Covid-19 does not scuttle our arguments for independence – it makes them more urgent
Proponents of Scottish independence have been told to “pack it in” for the time being – political arguments must be dropped in the interest of a war-like national unity. However, in times of crisis, we should not be discouraged from arguing for a better deal, especially as our situation lays bare the case for an independent Scotland.
Writing: Krzysztof Pukacz
As a deadly pandemic spreads throughout the planet and the UK is set to reach the second highest mortality rate in the world, a whole chorus of publications, including the Spectator and Express, have echoed cries for national unity across this fractured island. The case for independence is dead, they say; the crisis has shown the need for a strong central authority which only a medieval institution could provide. Scotland on its own is too small and does not have the budget for anything serious like this.
The campaign for independence has been suspended, with Nicola Sturgeon urging campaigners to put their efforts to good use in their communities as mutual aid. However, even if the campaign is suspended and the referendum may be delayed, we must keep the flame of independence alive, and this pandemic is a prime example of why.

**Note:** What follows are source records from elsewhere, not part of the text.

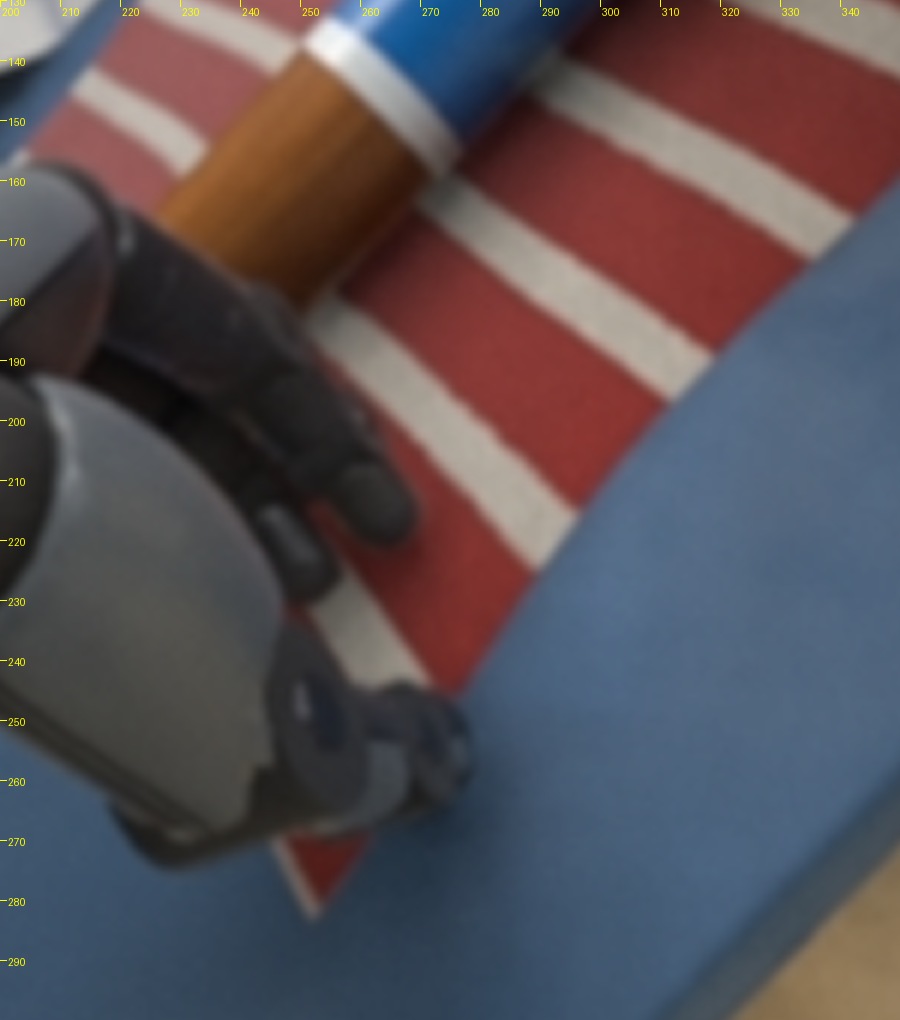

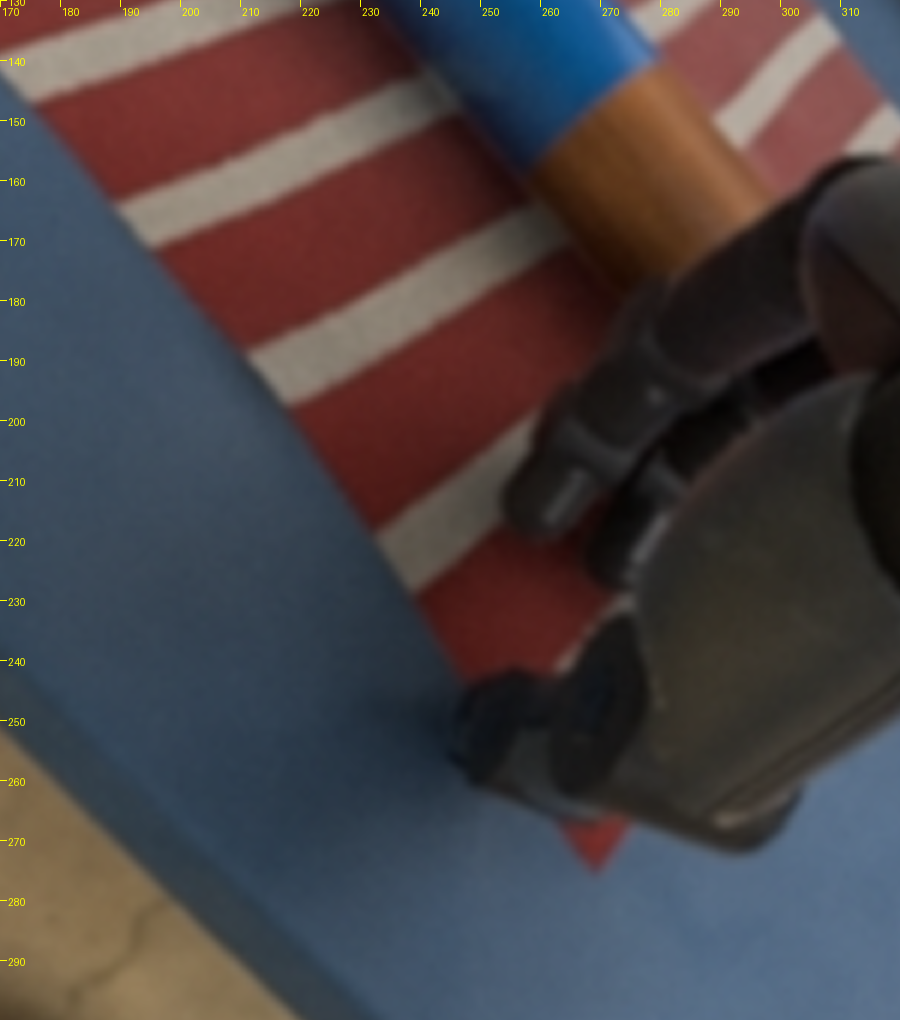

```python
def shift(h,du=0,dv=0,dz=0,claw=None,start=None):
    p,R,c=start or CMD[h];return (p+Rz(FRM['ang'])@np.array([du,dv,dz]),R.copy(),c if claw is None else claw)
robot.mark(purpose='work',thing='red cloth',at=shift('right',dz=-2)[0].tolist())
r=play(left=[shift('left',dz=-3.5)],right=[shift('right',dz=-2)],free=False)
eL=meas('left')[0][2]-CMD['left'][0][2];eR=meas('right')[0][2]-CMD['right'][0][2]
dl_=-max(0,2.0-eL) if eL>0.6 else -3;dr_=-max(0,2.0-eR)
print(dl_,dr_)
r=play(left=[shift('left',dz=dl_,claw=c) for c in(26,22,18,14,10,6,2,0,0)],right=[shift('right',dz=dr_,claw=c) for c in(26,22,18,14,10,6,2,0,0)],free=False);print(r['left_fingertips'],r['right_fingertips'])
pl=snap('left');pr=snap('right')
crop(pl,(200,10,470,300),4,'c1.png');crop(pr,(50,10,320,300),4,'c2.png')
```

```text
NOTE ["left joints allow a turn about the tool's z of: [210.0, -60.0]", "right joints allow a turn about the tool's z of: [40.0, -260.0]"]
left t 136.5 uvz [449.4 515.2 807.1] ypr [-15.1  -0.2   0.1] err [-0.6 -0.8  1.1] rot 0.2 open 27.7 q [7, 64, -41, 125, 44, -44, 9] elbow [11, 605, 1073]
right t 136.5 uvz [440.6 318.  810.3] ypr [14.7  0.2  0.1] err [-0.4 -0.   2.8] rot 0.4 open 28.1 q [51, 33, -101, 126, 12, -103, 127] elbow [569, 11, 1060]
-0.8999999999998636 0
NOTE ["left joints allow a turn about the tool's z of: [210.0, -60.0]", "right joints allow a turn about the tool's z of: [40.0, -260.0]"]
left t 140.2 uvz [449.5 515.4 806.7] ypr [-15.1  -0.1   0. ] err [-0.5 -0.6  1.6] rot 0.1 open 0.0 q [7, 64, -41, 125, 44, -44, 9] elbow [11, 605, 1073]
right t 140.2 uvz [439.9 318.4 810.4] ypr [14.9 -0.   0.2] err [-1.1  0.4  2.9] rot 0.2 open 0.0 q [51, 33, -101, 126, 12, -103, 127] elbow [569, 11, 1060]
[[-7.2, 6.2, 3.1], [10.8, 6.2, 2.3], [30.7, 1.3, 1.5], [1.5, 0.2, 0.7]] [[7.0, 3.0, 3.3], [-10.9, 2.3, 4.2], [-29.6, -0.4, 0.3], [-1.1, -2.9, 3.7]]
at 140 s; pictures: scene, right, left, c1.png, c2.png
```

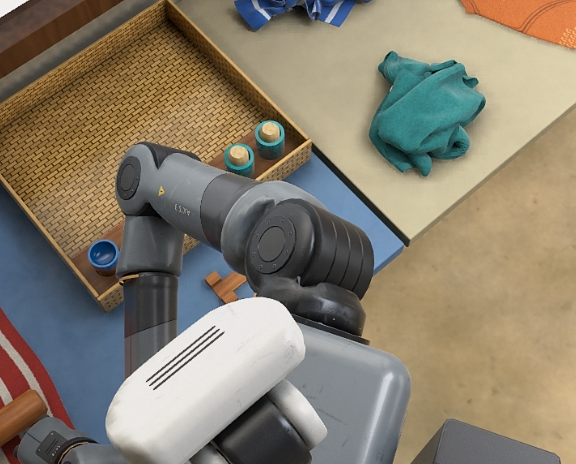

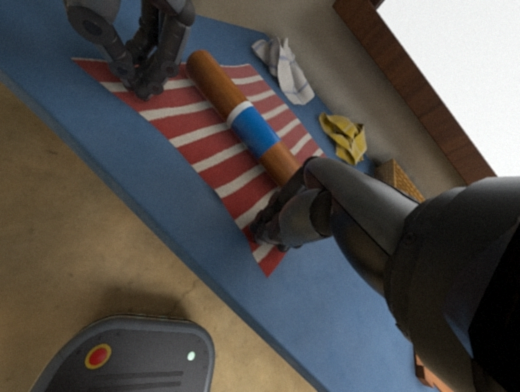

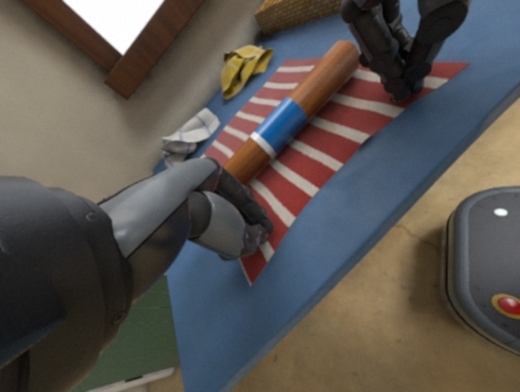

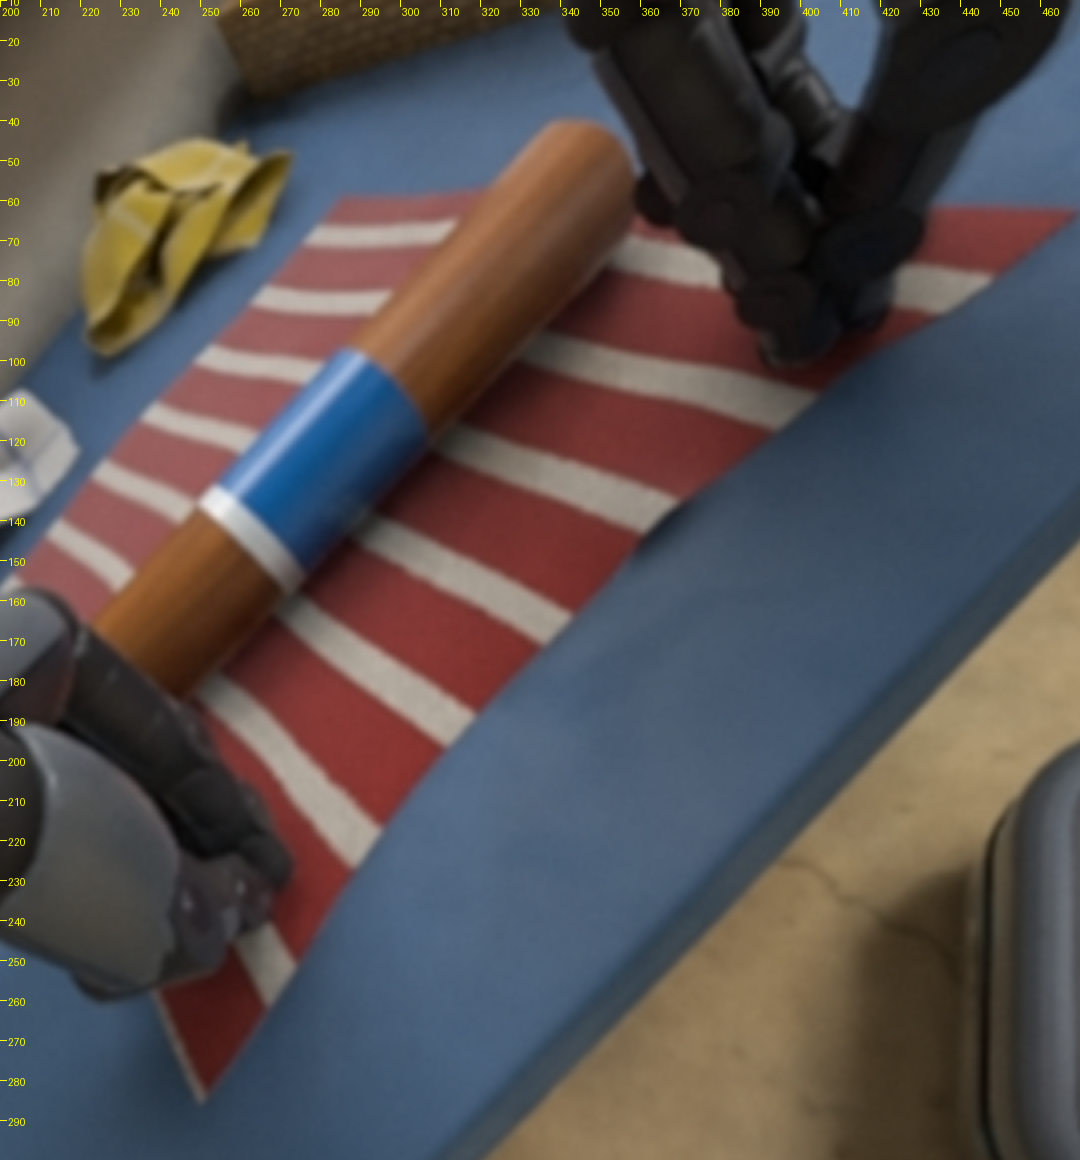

After enjoying a few months of smooth sailing on the winds of Brexit and the nationalist fervour it inspired down south, as well as a high approval rating and smashing result in the December general election, Boris Johnson and his government have finally hit a brick wall in the form of the Covid-19 pandemic. The government’s cruelty and incompetence is laid bare by their response to this crisis, like tough dirt under a blacklight; putting another strain on the Scottish electorate’s trust for Westminster - already damaged by Brexit. Despite Johnson’s extended honeymoon period, propelled by Brexit and the English electorate, this may be the last straw, costing the institutions of the United Kingdom the trust of the Scots.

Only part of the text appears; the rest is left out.